Tahu kering beku (kori tofu) merupakan produk awetan tahu dengan menggunakan prinsip pengeringan beku. Tahu akan sulit dikeringkan begitu saja karena teksturnya sangat kompak dan banyak mengandung air. Untuk dapat dikeringkan, tahu harus dibekukan lebih dahulu pada suhu –10 oC, kemudian setelah beku dibiarkan (di aging) pada suhu –1 sampai –3 oC selama 2 – 3 minggu, sehingga akan terbentuk tekstur yang porous (seperti spons) dan akan mudah dikeringkan. Kristal-kristal yang terbentuk dalam tahu dicairkan dengan cara dithawing (dianginkan) pada suhu ruang dan airnya dihilangkan dengan cara pemerasan. Seterusnya dilakukan pengeringan dengan udara panas, misalnya dengan pengering kabinet atau oven. Tahu kori atau kori tofu ini dapat berkembang volumenya menjadi 6 kali lipat jira direndam dalam air panas.
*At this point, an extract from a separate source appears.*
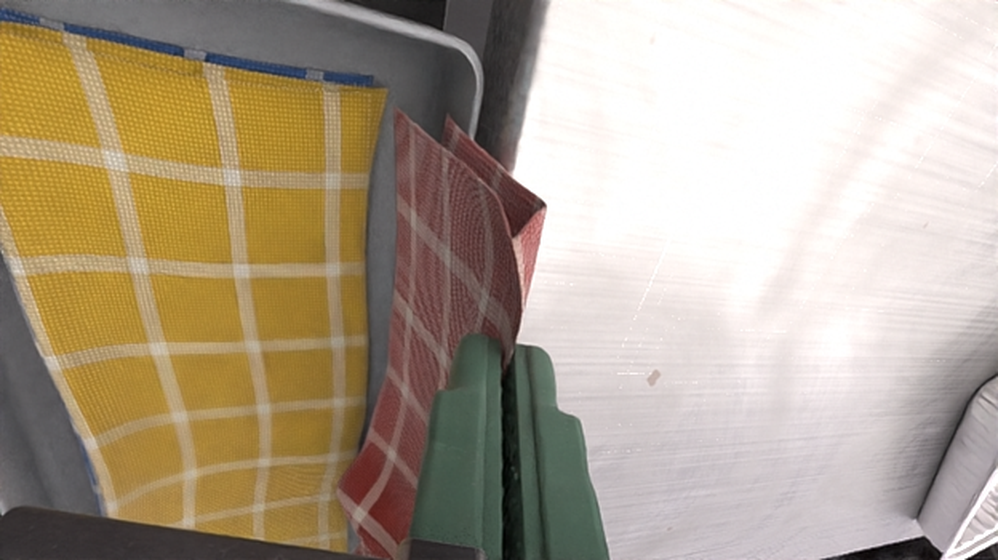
  1. Tahu Snack (Snack Tofu)

Tahu snack (snack tofu) merupakan makanan yang popular di Taiwan. Makanan ini mempunyai tekstur yang khas dan rasanya enak juga sangat bergizi. Tetapi produk ini relatif mudah rusak. Dewasa ini berbagai usaha telah dilakukan untuk mencegah kerusakan tersebut, dan berhasil dengan memuaskan.
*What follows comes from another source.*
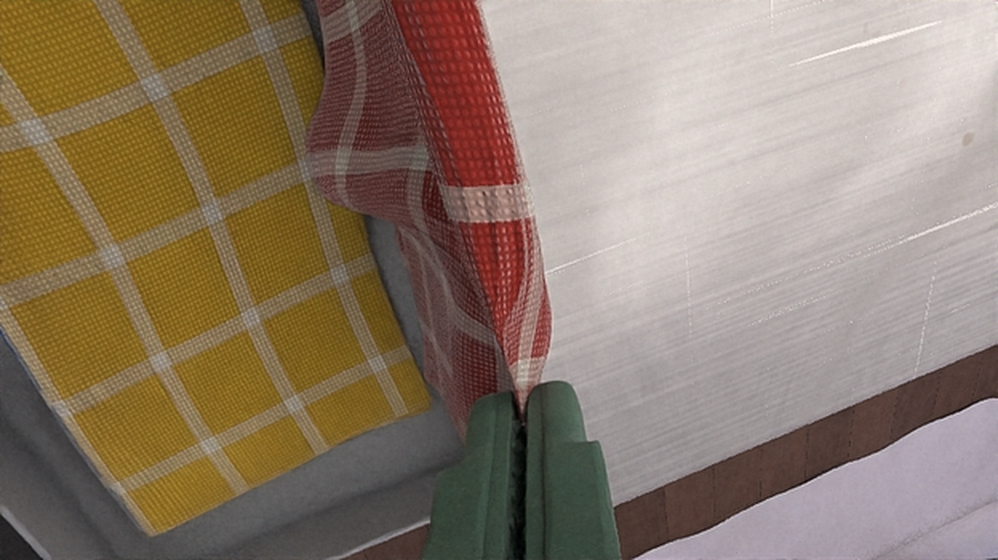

Di Amerika serikat, usaha pengawetan makanan semi basah (IMF = Intermediete Moisture Foods) termasuk tahu snack dilakukan dengan menggunakan humektan yang diproduksi oleh perusahaan General Food Co. Humektan dapat menurunkan aktivitas air bahan pangan, sehingga lebih sulit ditumbuhi jasad renik. Jepang juga tidak ketinggalan,misalnya perusahaan vinegar terbesar di Jepang, yaitu Nakano Vinegar Company, menggunakan larutan vinegar konsentrasi tinggi untuk mengawetkan berbagai produk pangan semi basah termasuk tahu snack. Penyerap oksigen merek Ageless, yang dihasilkan Mitsubishi Gas Company banyak digunakan untuk menyerap oksigen dalam kemasan, sehingga dapat mencegah pertumbuhan mikroba.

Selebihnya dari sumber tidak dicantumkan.